House Bill No. 5756
Public Act No. 99-260
An Act Establishing the Reporting of Community Benefit Programs by Managed Care Organizations and Hospitals.
Be it enacted by the Senate and House of Representatives in General Assembly convened:
(NEW) (a) On or before January 1, 2000, and annually thereafter, each managed care organization, as defined in section 38a-478 of the general statutes, and each hospital, as defined in section 19a-490 of the general statutes, shall submit to the State Comptroller or the comptroller's designee a report on whether it has in place a community benefits program. If a managed care organization or hospital elects to develop a community benefits program, the report required by this subsection shall comply with the reporting requirements of subsection (c) of this section.
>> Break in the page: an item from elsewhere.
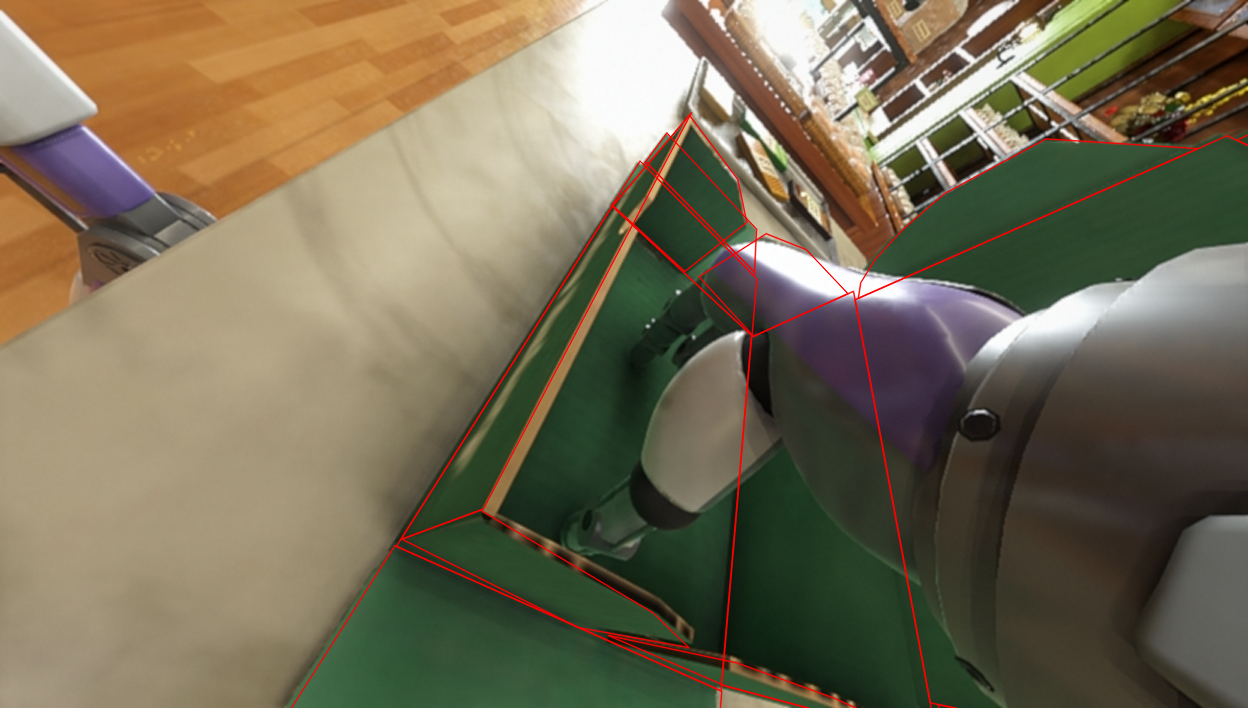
(b) A managed care organization or hospital may develop community benefit guidelines intended to promote preventive care and to improve the health status for working families and populations at risk, whether or not those individuals are enrollees of the managed care plan or patients of the hospital. The guidelines shall focus on the following principles:
(1) Adoption and publication of a community benefits policy statement setting forth the organization or hospital's commitment to a formal community benefits program;
(2) The responsibility for overseeing the development and implementation of the community benefits program, the resources to be allocated and the administrative mechanisms for the regular evaluation of the program;
(3) Seeking assistance and meaningful participation from the communities within the organization's or hospital's geographic service areas in developing and implementing the program and in defining the targeted population and the specific health care needs it should address. In doing so, the governing body or management of the organization or hospital shall give priority to the needs outlined in the Department of Public Health's recommendations on public health issues; and
(4) Developing its program based upon an assessment of the health care needs and resources of the identified populations, particularly low and middle-income, medically underserved populations and barriers to accessing health care, including, but not limited to, cultural, linguistic and physical barriers to accessible health care, lack of information on available sources of health care coverage and services, and the benefits of preventive health care. The program shall consider the health care needs of a broad spectrum of age groups and health conditions.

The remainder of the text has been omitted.